As Juno closed in on New York City on Monday, and Mayor Bill de Blasio announced a potentially catastrophic storm, one niche industry would surely feel the impact. You can golf in the cold, but you can’t golf in the snow.

Monica Davis, the general manager at the Pelham Bay and Split Rock Golf Course in the Bronx, said that the course isn’t closed during the winter. The cold alone doesn’t deter the faithful. On Martin Luther King Day, with temperatures hovering between the high 30s and low 40s, around 140 people came out to play, she said.

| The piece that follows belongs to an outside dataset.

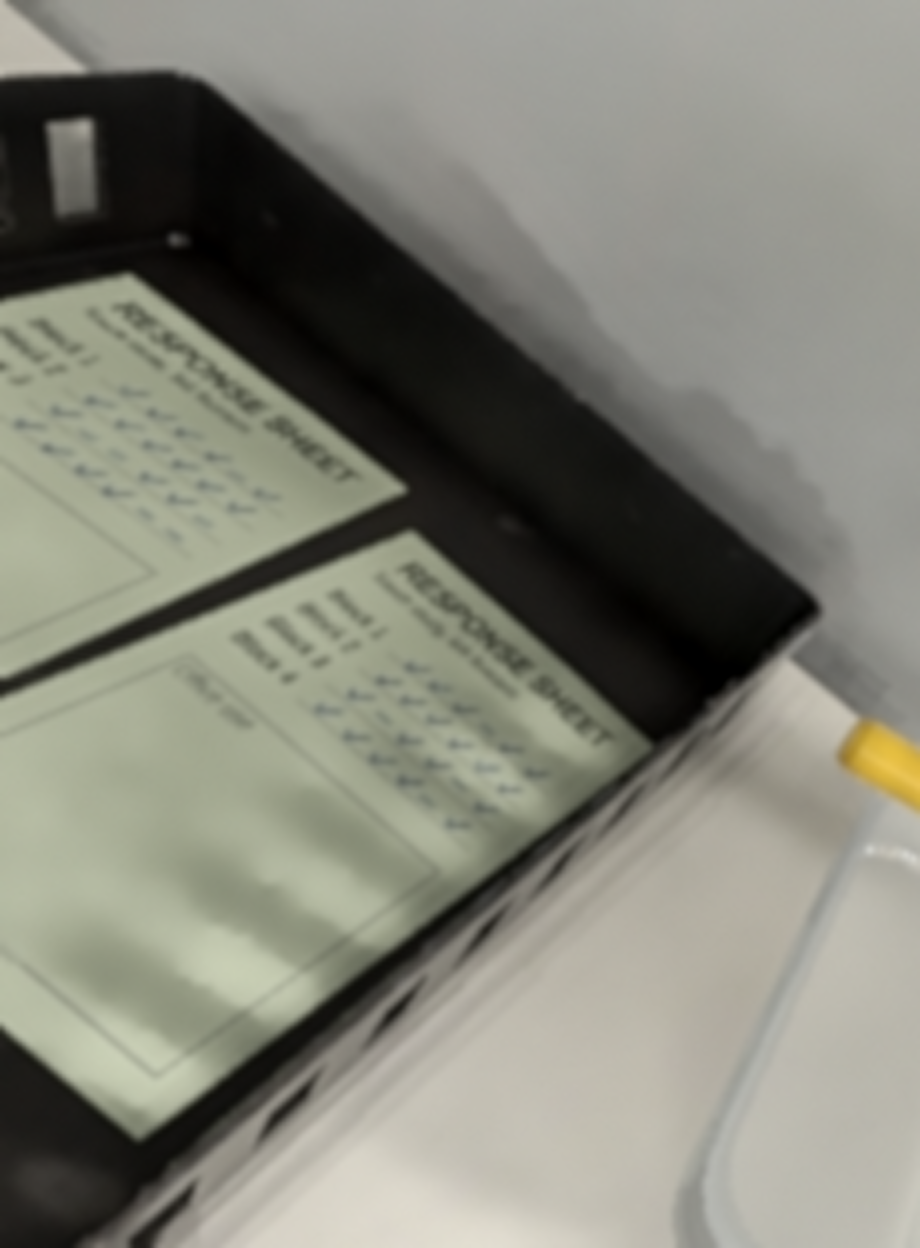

However, when it snows, the course must shut down. And while the weather might be an inconvenience for golfers, it’s a major business consideration for the courses themselves. Davis says that when they do the budget in October, they try to guess what kind of impact the storms will have.

“We budget based on weather patterns,” said Davis. “And we use anywhere from five to ten-year averages of weather.”

On Monday afternoon, she anticipated that the course would be closed for 10 to 12 days after the storm.

The Chelsea Piers Golf Club in Manhattan has the distinct advantage of being a driving range rather than a full golf course. Nevertheless, the course had teams of four working through the night on Monday to clear the snow. “Once you get to five inches, then we’ve got to clear it,” said the vice president and general manager, David Beltre. “You don’t wait for more than six inches to do it.” Though the driving range was closed during the blizzard, the club was open regular business hours, and on Tuesday morning three clients came in to use the indoor golf simulators. The range was back up and running by Tuesday afternoon.

Doug Johnstone is the superintendent and concessionaire at the Silver Lake Golf Course in Staten Island, a public course that is not subsidized by the city. In preparation for Juno, he readied his equipment, which included a snow blower, a Ford F550 dump truck with a 9-foot plow blade, a truck with a salter, and lot of shovels. Johnstone said there is a tremendous amount of extra maintenance, labor, and expense that comes along with each snowfall. Some staff members were told not to come in on Tuesday, and Johnstone and his partner Eve Taranto worked with a skeleton crew of maintenance workers to clear the sidewalks and parking lots.

But even with Juno, this winter has been better than last year, when the course was closed for three months and only the restaurant stayed open. On snow-less winter days with temperatures in the 20s, Silver Lake usually gets a dozen golfers. As the temperature rises, so does attendance.

Snow days at Silver Lake also bring the added phenomenon of trespassing sledders. The Parks Department website declares, “Please note that while sledding is allowed in New York City Parks, it is illegal to go sledding on golf courses.” Staten Islanders, however, seemed to take that as more of a suggestion than a hard rule. On Tuesday afternoon, there were more than 20 school-age children whizzing down hills near the sixth and seventh holes.

Peter Mckee and Connor Peterson, both 16, live nearby. On the back of the eighth green they were building a snowboard jump. “We used to go sledding when we were little,” said Mckee. “The snow is a little loose, but we’ll try.”

Johnstone says that after a snowfall, people will cut holes in the fence and let themselves in. “Do we have a security guard to stop people from sledding? No, we do not,” said Johnstone. “It’s clearly posted there’s no sledding on the golf courses.”